The reality is that people who are truly successful know how to create and maintain balance in every area of their lives. They value hard work, but also family and their own wellbeing. Such people end up being more creative, more productive and easier to get along with because of this state of equilibrium.
Workaholics, on the other hand, are usually headed for trouble in their health, relationships, etc. It’s not until tragedy happens or as they look back on their lives that they realize how much the important things in life have been neglected – and time, once lost, can never be regained.
Diligence vs. Obsession – A Thin Line
It is not always easy to tell when the line is crossed between a healthy commitment to hard work and ambition to a crazed, relentless drive for success at all costs. There are, however, warning signs that you should pay attention to.
Most Obvious Signs
You are probably a workaholic if…
- It’s dark when you leave for work and return from work, even in the summertime.
- You have lost contact with your loved ones and no longer share in their day-to-day lives.
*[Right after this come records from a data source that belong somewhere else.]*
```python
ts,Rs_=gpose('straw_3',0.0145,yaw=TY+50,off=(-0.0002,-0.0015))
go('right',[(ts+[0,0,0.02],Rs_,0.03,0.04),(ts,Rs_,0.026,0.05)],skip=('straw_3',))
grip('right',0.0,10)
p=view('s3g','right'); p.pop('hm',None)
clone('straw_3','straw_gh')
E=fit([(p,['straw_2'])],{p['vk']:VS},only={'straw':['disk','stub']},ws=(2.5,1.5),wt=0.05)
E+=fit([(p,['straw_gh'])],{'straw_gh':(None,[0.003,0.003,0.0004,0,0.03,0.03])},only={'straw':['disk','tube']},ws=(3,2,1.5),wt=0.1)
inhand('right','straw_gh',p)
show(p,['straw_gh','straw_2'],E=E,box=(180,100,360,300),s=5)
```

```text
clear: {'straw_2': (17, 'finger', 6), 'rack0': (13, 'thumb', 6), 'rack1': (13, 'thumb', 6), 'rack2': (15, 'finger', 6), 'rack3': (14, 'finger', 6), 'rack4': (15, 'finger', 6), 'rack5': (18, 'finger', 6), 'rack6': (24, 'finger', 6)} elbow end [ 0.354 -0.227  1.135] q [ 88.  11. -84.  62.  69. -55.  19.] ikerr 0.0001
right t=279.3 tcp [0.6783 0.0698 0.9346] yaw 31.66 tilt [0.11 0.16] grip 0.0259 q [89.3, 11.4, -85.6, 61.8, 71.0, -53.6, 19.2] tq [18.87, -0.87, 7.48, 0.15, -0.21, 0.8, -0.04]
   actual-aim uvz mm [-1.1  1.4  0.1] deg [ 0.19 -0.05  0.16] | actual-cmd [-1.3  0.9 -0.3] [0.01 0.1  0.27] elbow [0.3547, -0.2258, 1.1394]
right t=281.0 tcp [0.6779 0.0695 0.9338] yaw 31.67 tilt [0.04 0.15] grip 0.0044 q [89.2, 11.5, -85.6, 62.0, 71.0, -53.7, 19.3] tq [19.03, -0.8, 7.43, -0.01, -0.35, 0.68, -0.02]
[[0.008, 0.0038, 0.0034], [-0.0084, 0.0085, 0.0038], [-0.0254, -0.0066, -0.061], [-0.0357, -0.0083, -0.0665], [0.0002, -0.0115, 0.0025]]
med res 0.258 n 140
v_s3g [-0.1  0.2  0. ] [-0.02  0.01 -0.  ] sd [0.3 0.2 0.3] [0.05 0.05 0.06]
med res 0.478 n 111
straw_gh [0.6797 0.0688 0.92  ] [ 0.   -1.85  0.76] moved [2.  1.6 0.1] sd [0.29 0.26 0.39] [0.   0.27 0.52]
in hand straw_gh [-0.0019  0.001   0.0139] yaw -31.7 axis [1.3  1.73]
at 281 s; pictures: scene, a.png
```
- You have forgotten what it means to have fun, but long to get away.
- No amount of hours or effort seems to be enough.
- You’re always achy and in pain and too tired for sex.
Less Obvious Signs
You may be a workaholic if…
- You forget things that you’ve known for years (like your ATM password or a loved one’s birthday). This is a sign that professional concerns are monopolizing your mind.
- You’re unable to get in your car without turning on the radio or the phone. This usually signifies that you feel the need to multitask at all times rather than focusing on the real task at hand, which is driving in this case.
- You own exercise equipment or a gym membership that you never use. Successful people have good follow-through and finish what they start. Workaholics have good intentions, but stay exhausted, make more mistakes and tend to have unfinished business.
Changing your behavior requires a great deal of effort on your part, but you can take small steps until workaholism is a thing of the past.
Shift Your Focus – Begin by isolating yourself for an hour or two, preferably in a natural setting like in a park or by the ocean. Once there, list the 10 most important people and things in your life. You will find that family almost always appears before your work.
Small Changes First – You won’t change overnight, but gradually delegating a responsibility here and there to someone else on your staff/team and making other small lifestyle changes will begin to free you up for more personal and family time.
Learn Something New – Mind expansion makes you more creative and interesting. It also gives you a refreshing jolt and makes life more pleasurable.
Improve Your Health – Eat healthier foods, get more sleep, exercise more often, get in touch with your spirituality and learn to enjoy the outdoors so you can enjoy life more.